Avoid Buying New Vehicles
Buying a new car is an exciting experience, but it can be a significant financial setback. Once you drive the car off the lot, the car is now officially “used” and has lost value. Estimates show new car owners lose 10% in the first month. After three years, it’s 38%. At the five-year mark, cars will lose half their value.
The easiest way to avoid taking the financial hit (and let someone else absorb it) is to purchase a used vehicle. Dealerships typically sell used vehicles after they have inspected and certified them to be functional, and you can potentially get a warranty with it to protect your purchase from potential defects further.
To potentially save even more, you can buy a used vehicle from online marketplaces like Facebook Marketplace, Offerup, or Craigslist. There’s nothing wrong with going this route, but it’s advised to have the car inspected by a mechanic before you buy the vehicle. Ensure that the owner has the title, and fill out any other necessary state documentation.
Shop Your Insurance Around
Car insurance is a necessary cost to protect you in case you get in an accident, and there are dozens of insurers out there that want your business.
If you haven’t looked at your insurance policy coverage and cost recently, there may be an opportunity for you to save money. A recent LendingTree study showed 92% of people who switched car insurance carriers saved money. And of those who switched, 63% saved over $100 or more per year.
Pro tip: If you find a better insurance policy, you can cancel your current policy and receive a prorated refund. Be sure to speak with the insurance agent to ensure you don’t have a lapse in coverage.
Avoid Car Loans, or Keep Your Interest to a Minimum
Whenever you can, it’s best to pay for a car in full. A vehicle is a depreciating asset, and having a loan attached to a depreciating asset only furthers your losses.
For example, if you buy a $20,000 car in full, your losses end there on the price of the car. With a loan, you will pay interest, along with potential fees from the lender. And paying more for a depreciating asset like a car puts the brakes on your wealth building journey.
If you aren’t able to pay for a vehicle in full, that’s okay. A car loan can be helpful to spread payments out and minimize the financial hit. Here are a few things you can do to minimize your loan costs:
Shop around: There are many banks, credit unions, and other financial institutions offering car loans. By shopping around, you can compare and find the best interest rate and loan terms. One LendingTree study showed shopping around could save consumers over $2,300.
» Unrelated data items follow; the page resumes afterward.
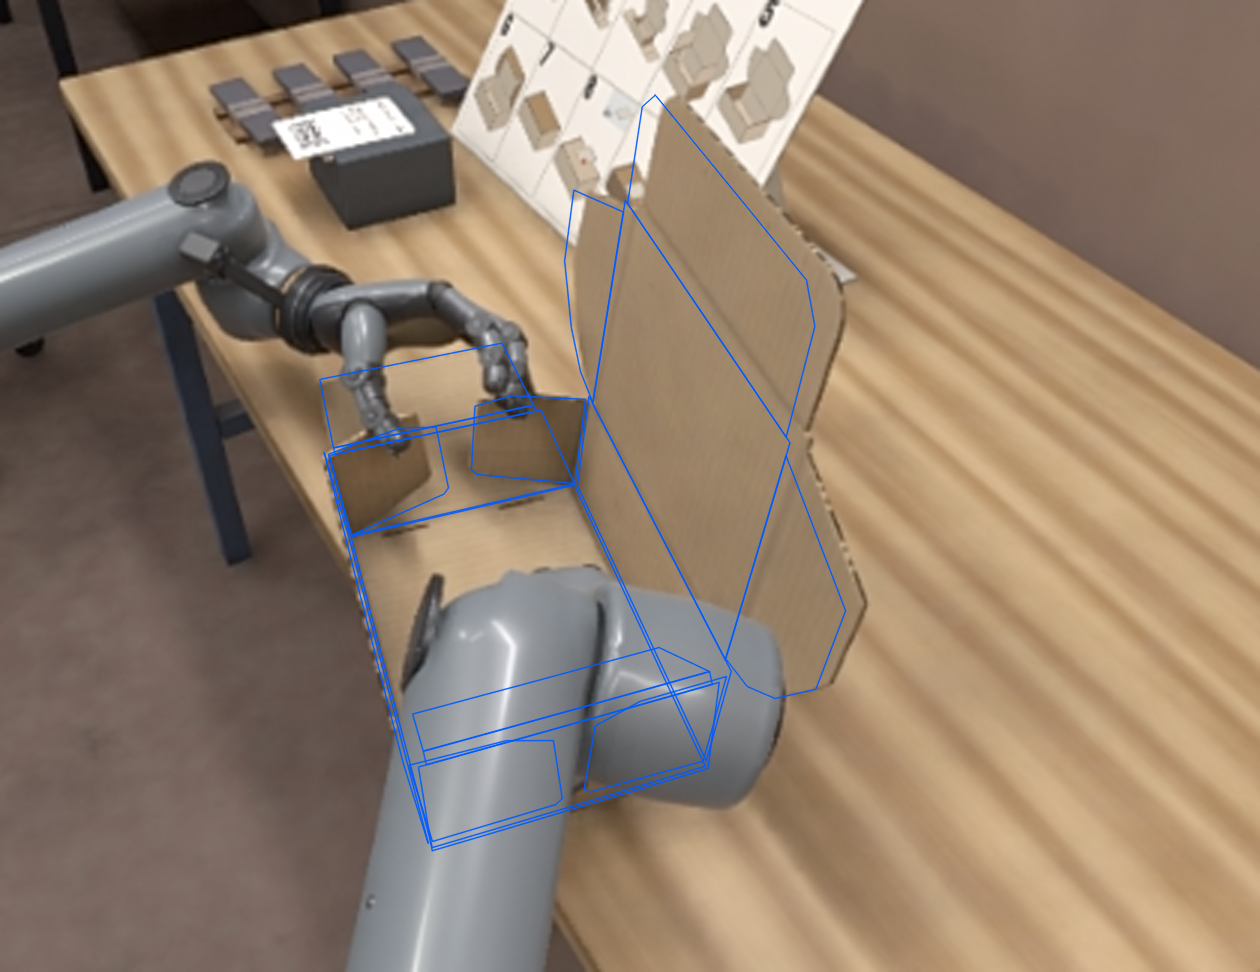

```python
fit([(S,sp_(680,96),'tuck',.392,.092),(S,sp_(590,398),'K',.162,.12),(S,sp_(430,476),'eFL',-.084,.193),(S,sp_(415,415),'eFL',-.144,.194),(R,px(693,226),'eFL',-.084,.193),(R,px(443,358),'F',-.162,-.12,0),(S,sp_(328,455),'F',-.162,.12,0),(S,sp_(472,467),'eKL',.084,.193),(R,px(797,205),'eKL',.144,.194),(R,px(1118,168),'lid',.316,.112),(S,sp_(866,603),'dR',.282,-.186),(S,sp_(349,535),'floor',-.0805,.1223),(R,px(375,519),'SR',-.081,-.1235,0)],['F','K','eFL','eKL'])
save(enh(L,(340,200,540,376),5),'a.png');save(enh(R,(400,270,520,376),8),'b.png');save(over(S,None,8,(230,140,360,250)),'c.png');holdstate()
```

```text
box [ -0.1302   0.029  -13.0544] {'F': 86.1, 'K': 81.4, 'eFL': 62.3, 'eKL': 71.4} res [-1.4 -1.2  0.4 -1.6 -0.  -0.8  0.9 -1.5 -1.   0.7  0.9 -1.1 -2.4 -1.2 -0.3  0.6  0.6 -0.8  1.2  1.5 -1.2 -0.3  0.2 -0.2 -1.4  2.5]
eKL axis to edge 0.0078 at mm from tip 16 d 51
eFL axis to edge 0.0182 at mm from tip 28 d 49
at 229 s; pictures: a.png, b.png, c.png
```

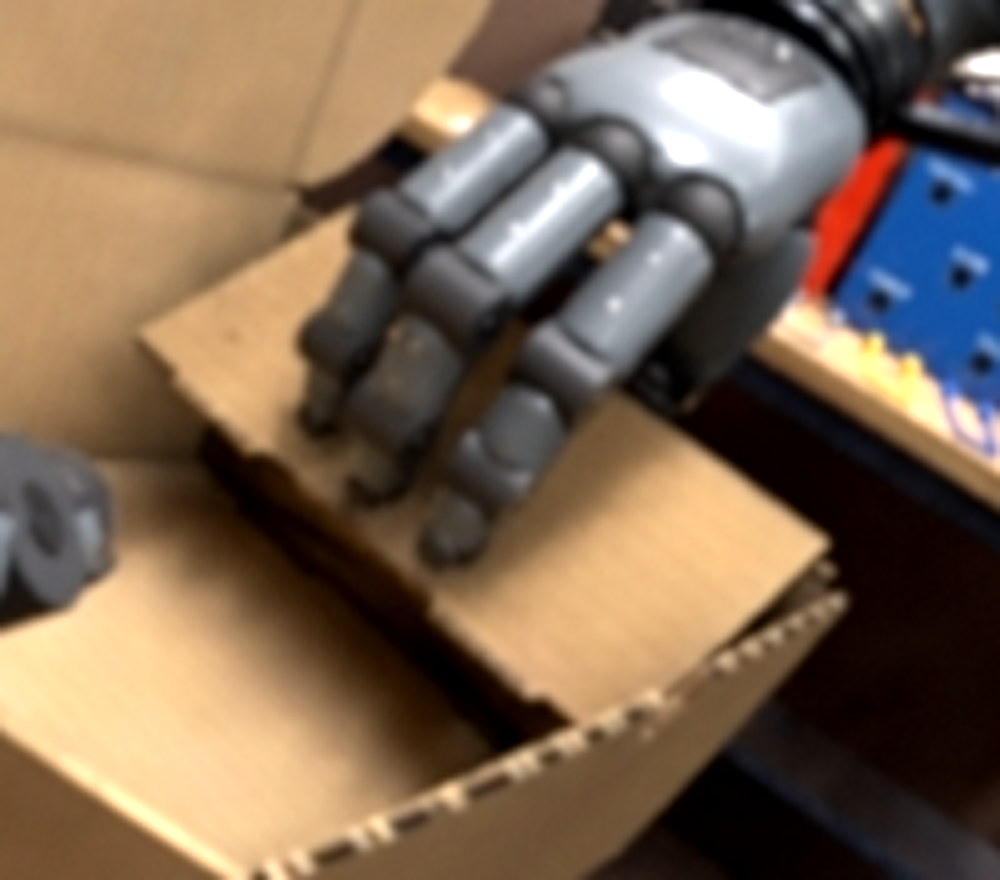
Pay off your loan as quick as possible: You never want to end up in a situation where you owe more on a car than its worth. This is called being “underwater” or “upside down.”
Consider refinancing: If interest rates come down, or you’re able to improve your credit score and qualify for a lower interest rate, refinancing into a new loan could cut your loan costs down. Caribou can help you refinance your existing auto loan into a new one, potentially saving you on your loan costs.
Shop Maintenance Costs Around
No matter the vehicle you purchase, there will be regular maintenance needed. You will need oil changes, filters replaced, tires changed and rotated, and much more.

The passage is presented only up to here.